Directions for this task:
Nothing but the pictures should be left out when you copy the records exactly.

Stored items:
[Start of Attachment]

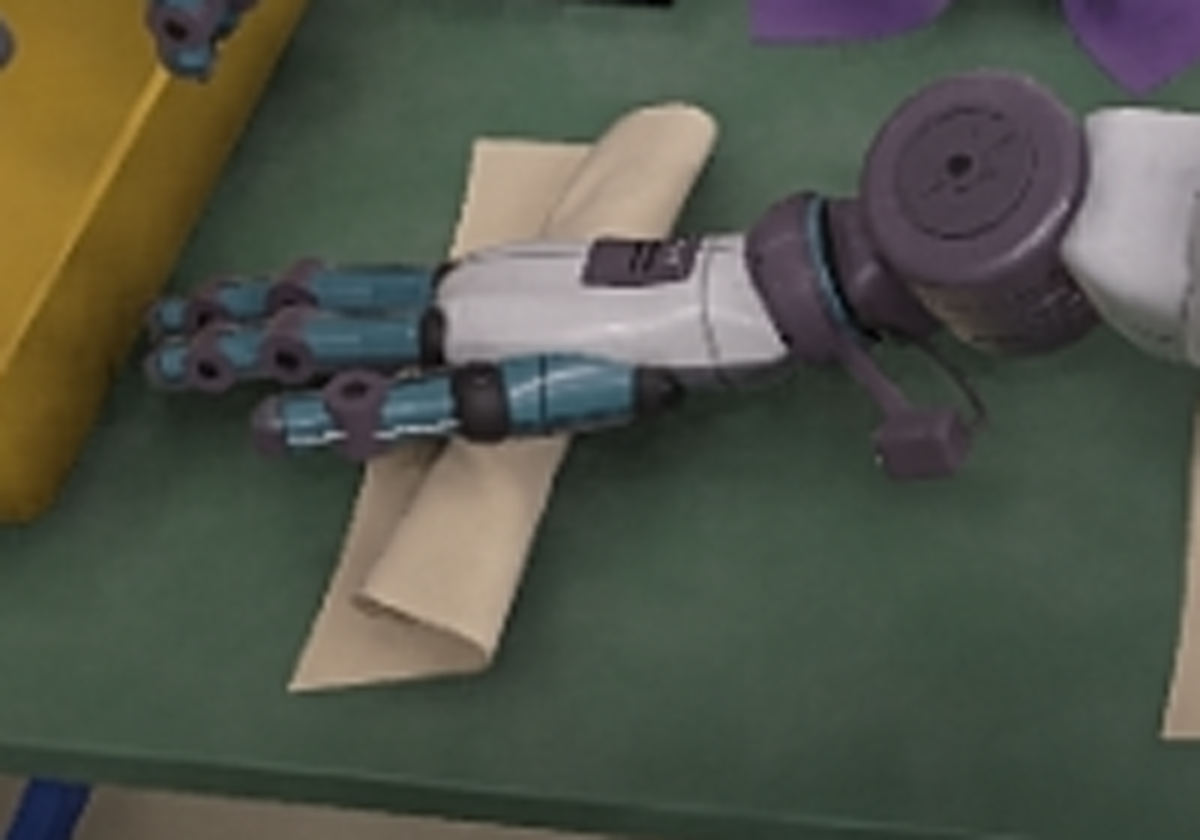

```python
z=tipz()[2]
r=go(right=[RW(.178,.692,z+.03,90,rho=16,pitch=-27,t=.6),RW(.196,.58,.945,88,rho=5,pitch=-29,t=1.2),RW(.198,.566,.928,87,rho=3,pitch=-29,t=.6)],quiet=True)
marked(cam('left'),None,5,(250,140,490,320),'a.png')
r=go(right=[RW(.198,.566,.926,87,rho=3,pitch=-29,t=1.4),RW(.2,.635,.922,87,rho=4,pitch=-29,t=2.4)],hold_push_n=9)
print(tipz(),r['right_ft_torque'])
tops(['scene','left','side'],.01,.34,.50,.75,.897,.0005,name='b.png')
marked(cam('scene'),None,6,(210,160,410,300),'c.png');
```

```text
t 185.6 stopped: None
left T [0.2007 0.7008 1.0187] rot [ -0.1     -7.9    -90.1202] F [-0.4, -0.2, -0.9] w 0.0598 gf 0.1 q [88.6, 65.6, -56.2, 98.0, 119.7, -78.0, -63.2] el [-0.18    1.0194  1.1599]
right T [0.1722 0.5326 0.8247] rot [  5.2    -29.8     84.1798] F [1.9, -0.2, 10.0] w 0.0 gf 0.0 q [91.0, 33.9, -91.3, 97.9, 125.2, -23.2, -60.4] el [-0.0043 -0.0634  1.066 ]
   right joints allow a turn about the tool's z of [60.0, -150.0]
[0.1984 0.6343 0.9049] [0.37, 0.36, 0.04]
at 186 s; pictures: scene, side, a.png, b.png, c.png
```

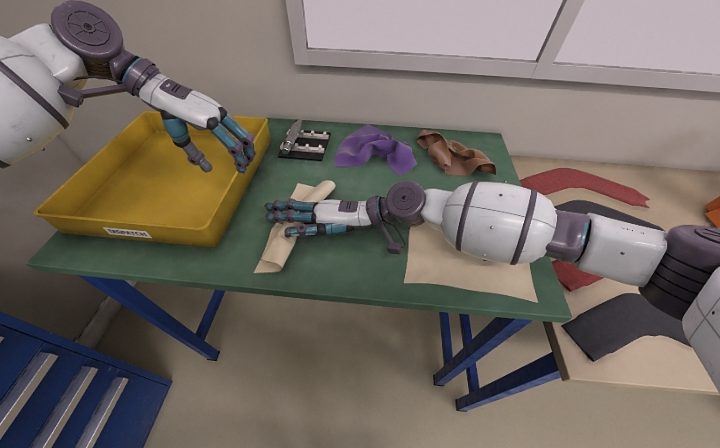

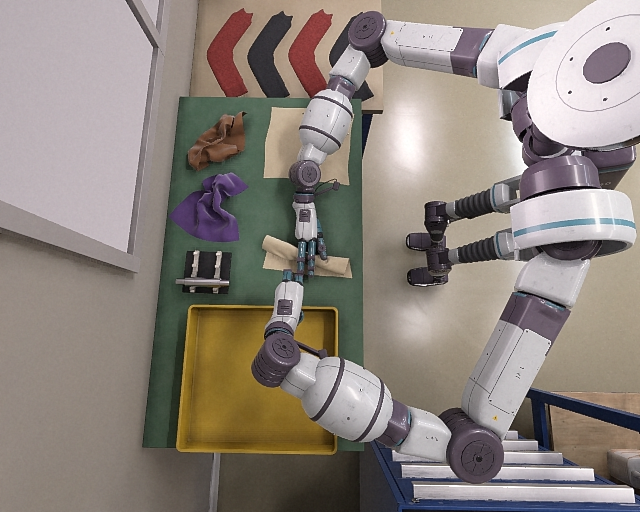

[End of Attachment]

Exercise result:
```python
z=tipz()[2]
r=go(right=[RW(.178,.692,z+.03,90,rho=16,pitch=-27,t=.6),RW(.196,.58,.945,88,rho=5,pitch=-29,t=1.2),RW(.198,.566,.928,87,rho=3,pitch=-29,t=.6)],quiet=True)
marked(cam('left'),None,5,(250,140,490,320),'a.png')
r=go(right=[RW(.198,.566,.926,87,rho=3,pitch=-29,t=1.4),RW(.2,.635,.922,87,rho=4,pitch=-29,t=2.4)],hold_push_n=9)
print(tipz(),r['right_ft_torque'])
tops(['scene','left','side'],.01,.34,.50,.75,.897,.0005,name='b.png')
marked(cam('scene'),None,6,(210,160,410,300),'c.png');
```

```text
t 185.6 stopped: None
left T [0.2007 0.7008 1.0187] rot [ -0.1     -7.9    -90.1202] F [-0.4, -0.2, -0.9] w 0.0598 gf 0.1 q [88.6, 65.6, -56.2, 98.0, 119.7, -78.0, -63.2] el [-0.18    1.0194  1.1599]
right T [0.1722 0.5326 0.8247] rot [  5.2    -29.8     84.1798] F [1.9, -0.2, 10.0] w 0.0 gf 0.0 q [91.0, 33.9, -91.3, 97.9, 125.2, -23.2, -60.4] el [-0.0043 -0.0634  1.066 ]
   right joints allow a turn about the tool's z of [60.0, -150.0]
[0.1984 0.6343 0.9049] [0.37, 0.36, 0.04]
at 186 s; pictures: scene, side, a.png, b.png, c.png
```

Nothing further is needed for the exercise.